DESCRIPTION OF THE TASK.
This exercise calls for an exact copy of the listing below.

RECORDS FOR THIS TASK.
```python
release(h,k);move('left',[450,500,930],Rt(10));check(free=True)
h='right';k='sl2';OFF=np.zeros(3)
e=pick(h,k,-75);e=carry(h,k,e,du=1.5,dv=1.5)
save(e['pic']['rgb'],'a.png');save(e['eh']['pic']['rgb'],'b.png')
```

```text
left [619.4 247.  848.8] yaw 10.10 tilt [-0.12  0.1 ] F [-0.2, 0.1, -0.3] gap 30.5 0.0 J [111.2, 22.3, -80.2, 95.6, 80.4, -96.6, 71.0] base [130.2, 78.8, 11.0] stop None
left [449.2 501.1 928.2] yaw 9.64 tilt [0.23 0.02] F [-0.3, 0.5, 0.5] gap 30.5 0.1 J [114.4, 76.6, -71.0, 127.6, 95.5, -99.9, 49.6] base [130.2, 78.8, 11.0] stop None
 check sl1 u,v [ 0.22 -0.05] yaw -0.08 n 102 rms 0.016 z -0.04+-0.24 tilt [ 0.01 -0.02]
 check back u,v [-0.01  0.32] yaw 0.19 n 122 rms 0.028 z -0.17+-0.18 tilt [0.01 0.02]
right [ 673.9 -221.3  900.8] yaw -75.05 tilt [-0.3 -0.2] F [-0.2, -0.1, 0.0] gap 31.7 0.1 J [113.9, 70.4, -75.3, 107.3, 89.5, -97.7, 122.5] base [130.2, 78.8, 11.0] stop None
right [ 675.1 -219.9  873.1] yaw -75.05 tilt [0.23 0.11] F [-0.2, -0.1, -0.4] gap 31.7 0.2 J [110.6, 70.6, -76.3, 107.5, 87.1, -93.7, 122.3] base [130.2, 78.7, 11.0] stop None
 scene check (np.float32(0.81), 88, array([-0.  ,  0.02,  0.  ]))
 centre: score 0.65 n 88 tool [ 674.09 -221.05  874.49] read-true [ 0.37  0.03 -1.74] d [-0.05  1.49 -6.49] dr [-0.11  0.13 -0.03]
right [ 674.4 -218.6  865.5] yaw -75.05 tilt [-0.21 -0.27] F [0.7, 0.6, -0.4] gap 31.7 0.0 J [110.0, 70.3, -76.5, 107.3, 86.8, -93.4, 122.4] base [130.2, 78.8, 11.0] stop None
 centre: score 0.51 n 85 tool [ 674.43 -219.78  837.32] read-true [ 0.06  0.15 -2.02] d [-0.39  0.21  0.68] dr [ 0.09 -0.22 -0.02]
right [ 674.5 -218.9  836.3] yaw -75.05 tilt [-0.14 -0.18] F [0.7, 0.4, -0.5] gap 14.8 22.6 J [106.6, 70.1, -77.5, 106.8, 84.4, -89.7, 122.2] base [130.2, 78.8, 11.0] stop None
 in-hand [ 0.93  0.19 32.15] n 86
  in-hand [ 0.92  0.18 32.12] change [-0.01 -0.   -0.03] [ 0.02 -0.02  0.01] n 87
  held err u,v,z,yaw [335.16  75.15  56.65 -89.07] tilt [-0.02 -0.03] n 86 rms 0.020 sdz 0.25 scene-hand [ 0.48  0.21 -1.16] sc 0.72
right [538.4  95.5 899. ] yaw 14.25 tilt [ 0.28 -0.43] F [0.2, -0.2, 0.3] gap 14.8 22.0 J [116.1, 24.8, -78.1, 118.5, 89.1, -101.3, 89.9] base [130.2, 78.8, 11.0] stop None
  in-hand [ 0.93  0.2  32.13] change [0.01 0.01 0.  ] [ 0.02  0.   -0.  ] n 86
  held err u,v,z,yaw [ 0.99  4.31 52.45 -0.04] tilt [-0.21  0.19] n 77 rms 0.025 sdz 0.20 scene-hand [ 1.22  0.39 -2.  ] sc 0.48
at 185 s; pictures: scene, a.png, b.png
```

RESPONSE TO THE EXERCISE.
```python
release(h,k);move('left',[450,500,930],Rt(10));check(free=True)
h='right';k='sl2';OFF=np.zeros(3)
e=pick(h,k,-75);e=carry(h,k,e,du=1.5,dv=1.5)
save(e['pic']['rgb'],'a.png');save(e['eh']['pic']['rgb'],'b.png')
```

```text
left [619.4 247.  848.8] yaw 10.10 tilt [-0.12  0.1 ] F [-0.2, 0.1, -0.3] gap 30.5 0.0 J [111.2, 22.3, -80.2, 95.6, 80.4, -96.6, 71.0] base [130.2, 78.8, 11.0] stop None
left [449.2 501.1 928.2] yaw 9.64 tilt [0.23 0.02] F [-0.3, 0.5, 0.5] gap 30.5 0.1 J [114.4, 76.6, -71.0, 127.6, 95.5, -99.9, 49.6] base [130.2, 78.8, 11.0] stop None
 check sl1 u,v [ 0.22 -0.05] yaw -0.08 n 102 rms 0.016 z -0.04+-0.24 tilt [ 0.01 -0.02]
 check back u,v [-0.01  0.32] yaw 0.19 n 122 rms 0.028 z -0.17+-0.18 tilt [0.01 0.02]
right [ 673.9 -221.3  900.8] yaw -75.05 tilt [-0.3 -0.2] F [-0.2, -0.1, 0.0] gap 31.7 0.1 J [113.9, 70.4, -75.3, 107.3, 89.5, -97.7, 122.5] base [130.2, 78.8, 11.0] stop None
right [ 675.1 -219.9  873.1] yaw -75.05 tilt [0.23 0.11] F [-0.2, -0.1, -0.4] gap 31.7 0.2 J [110.6, 70.6, -76.3, 107.5, 87.1, -93.7, 122.3] base [130.2, 78.7, 11.0] stop None
 scene check (np.float32(0.81), 88, array([-0.  ,  0.02,  0.  ]))
 centre: score 0.65 n 88 tool [ 674.09 -221.05  874.49] read-true [ 0.37  0.03 -1.74] d [-0.05  1.49 -6.49] dr [-0.11  0.13 -0.03]
right [ 674.4 -218.6  865.5] yaw -75.05 tilt [-0.21 -0.27] F [0.7, 0.6, -0.4] gap 31.7 0.0 J [110.0, 70.3, -76.5, 107.3, 86.8, -93.4, 122.4] base [130.2, 78.8, 11.0] stop None
 centre: score 0.51 n 85 tool [ 674.43 -219.78  837.32] read-true [ 0.06  0.15 -2.02] d [-0.39  0.21  0.68] dr [ 0.09 -0.22 -0.02]
right [ 674.5 -218.9  836.3] yaw -75.05 tilt [-0.14 -0.18] F [0.7, 0.4, -0.5] gap 14.8 22.6 J [106.6, 70.1, -77.5, 106.8, 84.4, -89.7, 122.2] base [130.2, 78.8, 11.0] stop None
 in-hand [ 0.93  0.19 32.15] n 86
  in-hand [ 0.92  0.18 32.12] change [-0.01 -0.   -0.03] [ 0.02 -0.02  0.01] n 87
  held err u,v,z,yaw [335.16  75.15  56.65 -89.07] tilt [-0.02 -0.03] n 86 rms 0.020 sdz 0.25 scene-hand [ 0.48  0.21 -1.16] sc 0.72
right [538.4  95.5 899. ] yaw 14.25 tilt [ 0.28 -0.43] F [0.2, -0.2, 0.3] gap 14.8 22.0 J [116.1, 24.8, -78.1, 118.5, 89.1, -101.3, 89.9] base [130.2, 78.8, 11.0] stop None
  in-hand [ 0.93  0.2  32.13] change [0.01 0.01 0.  ] [ 0.02  0.   -0.  ] n 86
  held err u,v,z,yaw [ 0.99  4.31 52.45 -0.04] tilt [-0.21  0.19] n 77 rms 0.025 sdz 0.20 scene-hand [ 1.22  0.39 -2.  ] sc 0.48
at 185 s; pictures: scene, a.png, b.png
```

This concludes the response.